徳川家茂(1846~1866)とは、江戸時代の征夷大将軍である。
概要
一般的には南紀派の推戴した、一橋派の徳川慶喜と相争った存在としてのみ有名な人物。
紀州藩の徳川斉順の長男として生まれる。母は松平晋の娘・みさ(実成院)。嘉永2年(1849年)に藩主となり、徳川家慶から偏諱され、徳川慶福と名乗った。
以後、一橋慶喜と将軍継嗣問題を巡って対立候補として争うが、安政5年(1858年)に井伊直弼の大老就任で自身に決まり、徳川家定の後継者となる。そして、徳川家定があっけなく死んだことから、徳川家茂として、将軍となった。なお、幼いので当初は田安家の徳川慶頼が後見職となった。
日米修好通商条約や将軍継嗣問題で朝廷とこじれにこじれていたため、文久2年(1862年)に孝明天皇の妹・和宮と政略結婚をする。
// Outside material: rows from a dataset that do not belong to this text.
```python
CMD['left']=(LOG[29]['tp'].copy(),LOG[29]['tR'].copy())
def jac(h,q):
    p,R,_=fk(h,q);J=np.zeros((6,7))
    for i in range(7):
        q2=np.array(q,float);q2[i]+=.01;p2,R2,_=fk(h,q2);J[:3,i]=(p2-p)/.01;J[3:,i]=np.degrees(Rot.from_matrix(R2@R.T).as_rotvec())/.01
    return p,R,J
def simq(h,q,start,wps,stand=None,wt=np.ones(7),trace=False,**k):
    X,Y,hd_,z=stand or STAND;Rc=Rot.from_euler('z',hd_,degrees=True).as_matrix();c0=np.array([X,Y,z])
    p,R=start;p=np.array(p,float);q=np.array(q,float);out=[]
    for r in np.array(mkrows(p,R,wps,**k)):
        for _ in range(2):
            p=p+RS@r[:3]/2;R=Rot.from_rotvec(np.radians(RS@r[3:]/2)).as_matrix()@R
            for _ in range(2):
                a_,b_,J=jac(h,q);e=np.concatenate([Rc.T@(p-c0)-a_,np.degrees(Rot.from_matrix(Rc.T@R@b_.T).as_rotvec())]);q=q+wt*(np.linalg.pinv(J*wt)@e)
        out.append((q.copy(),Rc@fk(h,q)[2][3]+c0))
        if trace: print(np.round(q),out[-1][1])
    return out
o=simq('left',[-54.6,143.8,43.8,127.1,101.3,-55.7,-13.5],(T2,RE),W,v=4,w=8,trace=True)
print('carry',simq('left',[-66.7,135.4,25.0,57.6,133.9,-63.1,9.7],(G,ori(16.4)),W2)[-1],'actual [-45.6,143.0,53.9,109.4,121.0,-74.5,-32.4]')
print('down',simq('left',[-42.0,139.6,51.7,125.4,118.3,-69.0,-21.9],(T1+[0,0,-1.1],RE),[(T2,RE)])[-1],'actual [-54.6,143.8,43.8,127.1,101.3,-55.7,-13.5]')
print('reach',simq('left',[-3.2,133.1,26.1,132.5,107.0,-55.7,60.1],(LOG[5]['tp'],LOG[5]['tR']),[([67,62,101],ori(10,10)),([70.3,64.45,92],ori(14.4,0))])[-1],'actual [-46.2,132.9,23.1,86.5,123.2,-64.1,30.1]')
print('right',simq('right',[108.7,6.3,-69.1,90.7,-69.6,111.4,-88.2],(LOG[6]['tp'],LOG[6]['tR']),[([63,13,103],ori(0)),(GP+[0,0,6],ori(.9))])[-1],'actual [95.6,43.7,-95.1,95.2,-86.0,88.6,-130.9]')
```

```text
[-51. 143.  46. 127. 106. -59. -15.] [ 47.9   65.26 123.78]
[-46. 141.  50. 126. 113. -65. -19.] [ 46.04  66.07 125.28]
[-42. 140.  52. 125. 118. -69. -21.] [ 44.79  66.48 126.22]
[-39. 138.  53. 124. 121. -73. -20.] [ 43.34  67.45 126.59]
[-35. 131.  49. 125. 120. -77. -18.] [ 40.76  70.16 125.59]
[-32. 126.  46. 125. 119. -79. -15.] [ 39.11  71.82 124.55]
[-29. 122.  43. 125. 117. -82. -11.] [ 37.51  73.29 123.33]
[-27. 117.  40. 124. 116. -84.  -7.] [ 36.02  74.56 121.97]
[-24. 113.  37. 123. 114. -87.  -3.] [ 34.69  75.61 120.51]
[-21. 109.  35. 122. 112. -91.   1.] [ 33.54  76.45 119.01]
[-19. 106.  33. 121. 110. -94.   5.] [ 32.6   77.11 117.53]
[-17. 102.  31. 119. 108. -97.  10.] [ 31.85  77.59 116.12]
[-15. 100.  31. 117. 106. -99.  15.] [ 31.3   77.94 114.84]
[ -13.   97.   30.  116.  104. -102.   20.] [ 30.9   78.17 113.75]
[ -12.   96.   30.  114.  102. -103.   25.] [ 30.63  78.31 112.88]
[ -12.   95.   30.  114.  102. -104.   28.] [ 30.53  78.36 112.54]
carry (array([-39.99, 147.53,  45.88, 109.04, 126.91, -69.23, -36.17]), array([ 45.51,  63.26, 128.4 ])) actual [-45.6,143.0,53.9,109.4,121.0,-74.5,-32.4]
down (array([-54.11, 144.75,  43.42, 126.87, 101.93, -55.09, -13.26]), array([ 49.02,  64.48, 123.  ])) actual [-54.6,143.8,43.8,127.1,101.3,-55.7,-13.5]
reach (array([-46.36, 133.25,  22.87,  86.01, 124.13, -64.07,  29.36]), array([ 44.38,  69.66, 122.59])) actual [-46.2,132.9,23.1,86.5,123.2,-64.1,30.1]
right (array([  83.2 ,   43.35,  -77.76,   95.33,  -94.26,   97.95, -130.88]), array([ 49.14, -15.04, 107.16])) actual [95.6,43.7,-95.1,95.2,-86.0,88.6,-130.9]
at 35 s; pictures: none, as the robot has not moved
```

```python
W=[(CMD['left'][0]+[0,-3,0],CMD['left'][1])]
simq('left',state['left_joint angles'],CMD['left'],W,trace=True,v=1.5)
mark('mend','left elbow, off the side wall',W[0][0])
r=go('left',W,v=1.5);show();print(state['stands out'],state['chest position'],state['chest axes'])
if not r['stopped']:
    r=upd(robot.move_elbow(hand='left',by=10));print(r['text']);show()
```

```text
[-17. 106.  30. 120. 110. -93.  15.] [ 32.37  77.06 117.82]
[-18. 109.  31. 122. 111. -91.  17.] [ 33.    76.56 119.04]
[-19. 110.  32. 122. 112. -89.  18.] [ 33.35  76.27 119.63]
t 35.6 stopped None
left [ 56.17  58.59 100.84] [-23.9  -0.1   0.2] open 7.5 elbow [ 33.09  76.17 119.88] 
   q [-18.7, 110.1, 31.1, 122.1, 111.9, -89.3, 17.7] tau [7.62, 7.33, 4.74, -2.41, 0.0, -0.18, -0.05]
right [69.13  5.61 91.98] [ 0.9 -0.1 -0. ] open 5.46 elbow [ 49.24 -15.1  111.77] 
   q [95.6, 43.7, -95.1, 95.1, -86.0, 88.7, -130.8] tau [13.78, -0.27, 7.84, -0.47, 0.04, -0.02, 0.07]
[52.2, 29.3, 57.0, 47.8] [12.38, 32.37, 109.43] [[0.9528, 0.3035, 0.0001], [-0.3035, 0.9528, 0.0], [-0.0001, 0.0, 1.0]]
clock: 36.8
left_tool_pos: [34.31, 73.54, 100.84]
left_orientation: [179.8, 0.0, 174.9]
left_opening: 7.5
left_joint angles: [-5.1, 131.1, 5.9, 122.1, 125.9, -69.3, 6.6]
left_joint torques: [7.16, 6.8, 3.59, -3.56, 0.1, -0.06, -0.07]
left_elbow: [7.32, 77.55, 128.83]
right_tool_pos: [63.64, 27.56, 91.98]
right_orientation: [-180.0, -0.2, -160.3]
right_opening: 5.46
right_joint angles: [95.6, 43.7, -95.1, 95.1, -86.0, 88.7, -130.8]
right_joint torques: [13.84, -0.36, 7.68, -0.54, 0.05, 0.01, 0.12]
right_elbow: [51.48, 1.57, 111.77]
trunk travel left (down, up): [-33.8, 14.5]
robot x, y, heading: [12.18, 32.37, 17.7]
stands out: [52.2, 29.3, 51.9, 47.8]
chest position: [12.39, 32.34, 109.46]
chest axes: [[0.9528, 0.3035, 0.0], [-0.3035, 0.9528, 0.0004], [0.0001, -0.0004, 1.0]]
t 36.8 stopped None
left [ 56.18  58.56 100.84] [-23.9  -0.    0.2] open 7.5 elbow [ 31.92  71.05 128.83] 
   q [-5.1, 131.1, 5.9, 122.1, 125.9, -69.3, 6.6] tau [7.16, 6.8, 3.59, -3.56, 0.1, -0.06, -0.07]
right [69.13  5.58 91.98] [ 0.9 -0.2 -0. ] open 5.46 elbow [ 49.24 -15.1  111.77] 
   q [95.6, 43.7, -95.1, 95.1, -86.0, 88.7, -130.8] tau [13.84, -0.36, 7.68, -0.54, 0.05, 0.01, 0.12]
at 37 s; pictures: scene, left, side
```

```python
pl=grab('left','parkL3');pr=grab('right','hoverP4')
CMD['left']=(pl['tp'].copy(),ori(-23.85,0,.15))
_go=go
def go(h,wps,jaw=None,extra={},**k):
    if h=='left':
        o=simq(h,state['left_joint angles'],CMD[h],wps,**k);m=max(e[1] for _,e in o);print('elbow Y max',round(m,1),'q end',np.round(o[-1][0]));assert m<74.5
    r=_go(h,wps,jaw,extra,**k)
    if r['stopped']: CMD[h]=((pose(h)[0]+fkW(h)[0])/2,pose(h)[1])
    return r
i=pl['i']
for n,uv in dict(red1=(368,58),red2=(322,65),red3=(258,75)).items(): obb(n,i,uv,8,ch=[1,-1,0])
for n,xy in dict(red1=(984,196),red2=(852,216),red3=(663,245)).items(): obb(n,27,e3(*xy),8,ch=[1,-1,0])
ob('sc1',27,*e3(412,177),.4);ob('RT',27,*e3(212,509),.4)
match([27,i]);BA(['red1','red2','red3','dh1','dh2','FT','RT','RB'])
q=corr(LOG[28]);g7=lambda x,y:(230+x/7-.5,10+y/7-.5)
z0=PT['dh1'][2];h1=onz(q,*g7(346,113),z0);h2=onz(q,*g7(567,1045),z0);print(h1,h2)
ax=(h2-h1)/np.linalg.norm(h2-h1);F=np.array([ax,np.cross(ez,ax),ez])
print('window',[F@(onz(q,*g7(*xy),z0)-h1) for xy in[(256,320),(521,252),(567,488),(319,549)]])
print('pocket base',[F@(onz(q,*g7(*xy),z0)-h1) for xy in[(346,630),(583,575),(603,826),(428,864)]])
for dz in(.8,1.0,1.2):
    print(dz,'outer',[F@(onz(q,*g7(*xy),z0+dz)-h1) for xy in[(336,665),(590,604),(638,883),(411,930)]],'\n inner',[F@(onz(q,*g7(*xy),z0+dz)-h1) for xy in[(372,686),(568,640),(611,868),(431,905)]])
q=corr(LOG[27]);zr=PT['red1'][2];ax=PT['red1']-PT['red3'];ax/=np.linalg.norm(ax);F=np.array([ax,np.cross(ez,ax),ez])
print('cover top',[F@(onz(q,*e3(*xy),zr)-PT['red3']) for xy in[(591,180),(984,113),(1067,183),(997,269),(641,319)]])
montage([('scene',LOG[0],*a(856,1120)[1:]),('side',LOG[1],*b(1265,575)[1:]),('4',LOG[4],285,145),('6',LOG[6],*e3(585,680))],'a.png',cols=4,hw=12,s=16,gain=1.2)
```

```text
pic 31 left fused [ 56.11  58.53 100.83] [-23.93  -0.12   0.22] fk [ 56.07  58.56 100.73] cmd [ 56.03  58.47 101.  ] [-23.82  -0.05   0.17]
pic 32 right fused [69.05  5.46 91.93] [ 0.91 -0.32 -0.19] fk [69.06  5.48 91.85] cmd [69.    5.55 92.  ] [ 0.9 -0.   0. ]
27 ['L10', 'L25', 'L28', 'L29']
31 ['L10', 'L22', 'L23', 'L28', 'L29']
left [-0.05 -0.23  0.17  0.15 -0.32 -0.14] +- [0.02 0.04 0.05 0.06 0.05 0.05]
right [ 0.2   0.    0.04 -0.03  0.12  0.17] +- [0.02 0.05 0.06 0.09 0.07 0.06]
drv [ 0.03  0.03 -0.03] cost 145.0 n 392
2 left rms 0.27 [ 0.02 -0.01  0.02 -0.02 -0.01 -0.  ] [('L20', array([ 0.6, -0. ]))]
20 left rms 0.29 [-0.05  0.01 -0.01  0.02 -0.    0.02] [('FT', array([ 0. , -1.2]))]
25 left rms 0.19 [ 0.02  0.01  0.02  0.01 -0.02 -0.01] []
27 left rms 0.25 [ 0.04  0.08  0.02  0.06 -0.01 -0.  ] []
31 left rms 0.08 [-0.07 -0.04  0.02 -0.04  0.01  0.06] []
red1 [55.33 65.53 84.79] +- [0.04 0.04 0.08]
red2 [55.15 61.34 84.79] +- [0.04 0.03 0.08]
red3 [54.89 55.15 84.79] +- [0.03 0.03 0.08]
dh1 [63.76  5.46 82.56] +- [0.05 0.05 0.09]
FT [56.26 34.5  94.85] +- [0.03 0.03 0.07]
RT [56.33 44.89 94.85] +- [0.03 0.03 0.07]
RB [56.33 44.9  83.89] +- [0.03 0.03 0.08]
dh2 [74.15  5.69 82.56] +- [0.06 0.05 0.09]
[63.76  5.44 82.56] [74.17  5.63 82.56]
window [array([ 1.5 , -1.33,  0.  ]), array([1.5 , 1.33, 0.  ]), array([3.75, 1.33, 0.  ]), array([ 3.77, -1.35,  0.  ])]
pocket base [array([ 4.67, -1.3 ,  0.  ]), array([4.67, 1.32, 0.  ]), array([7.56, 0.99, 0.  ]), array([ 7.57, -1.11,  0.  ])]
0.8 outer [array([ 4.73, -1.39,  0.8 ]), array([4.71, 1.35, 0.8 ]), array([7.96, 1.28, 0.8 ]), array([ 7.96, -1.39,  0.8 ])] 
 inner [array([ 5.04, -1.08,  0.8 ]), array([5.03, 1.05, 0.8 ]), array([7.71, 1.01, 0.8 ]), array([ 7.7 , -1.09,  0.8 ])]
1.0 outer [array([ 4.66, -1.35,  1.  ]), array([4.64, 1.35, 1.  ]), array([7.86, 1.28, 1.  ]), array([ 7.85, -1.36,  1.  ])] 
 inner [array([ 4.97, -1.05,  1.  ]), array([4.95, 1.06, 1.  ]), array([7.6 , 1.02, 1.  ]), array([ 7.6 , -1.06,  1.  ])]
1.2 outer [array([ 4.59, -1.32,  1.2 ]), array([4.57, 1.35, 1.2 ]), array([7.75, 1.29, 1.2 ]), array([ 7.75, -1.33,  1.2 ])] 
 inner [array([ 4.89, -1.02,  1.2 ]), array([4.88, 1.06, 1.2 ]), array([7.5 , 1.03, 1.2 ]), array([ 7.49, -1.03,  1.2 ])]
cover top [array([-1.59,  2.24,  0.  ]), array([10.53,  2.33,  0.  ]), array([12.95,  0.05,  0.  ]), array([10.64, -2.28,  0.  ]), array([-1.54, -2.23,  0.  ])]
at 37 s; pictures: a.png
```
さらに、一橋慶喜、松平春嶽らを重職に付け、文久の幕政改革を行った。一方で、攘夷を求めて朝廷からやってきた三条実美の下向に対して回答するために、徳川家光以来の上洛を行う。が、はかばかしい成果はほとんど上がらず、いったん江戸にもどった。
文久3年(1863年)に海路から上洛すると、島津久光、松平春嶽、伊達宗城らをいったん免職し、在京大名と調整をして政権委任の再確認を進める。かくして江戸に再び戻ると、禁門の変以後の長州藩への対処に追われる。さらに、四カ国艦隊の条約勅許要求に伴い、阿倍正外・松前崇広が兵庫開港を決定し、朝幕間がさらにこじれる。この対応として将軍辞任を提出し、一橋慶喜、松平容保らの説得で入京し、孝明天皇と交渉。何とか危機は回避したものの、既に対立勢力を無視することはできなかった。
そして慶応2年(1866年)に長州処分のための戦闘を進め、ほぼ敗戦といっても過言ではない状況で、大坂城で病死した。まだ、21歳だった。
彼の在世中朝廷と幕府の関係が逆転した一方で、諸改革にどの程度関与したかはわからない。とはいえ、松平春嶽や勝海舟から英明な資質が評価されるなど、家臣からの忠誠は厚い存在ではあったようだ。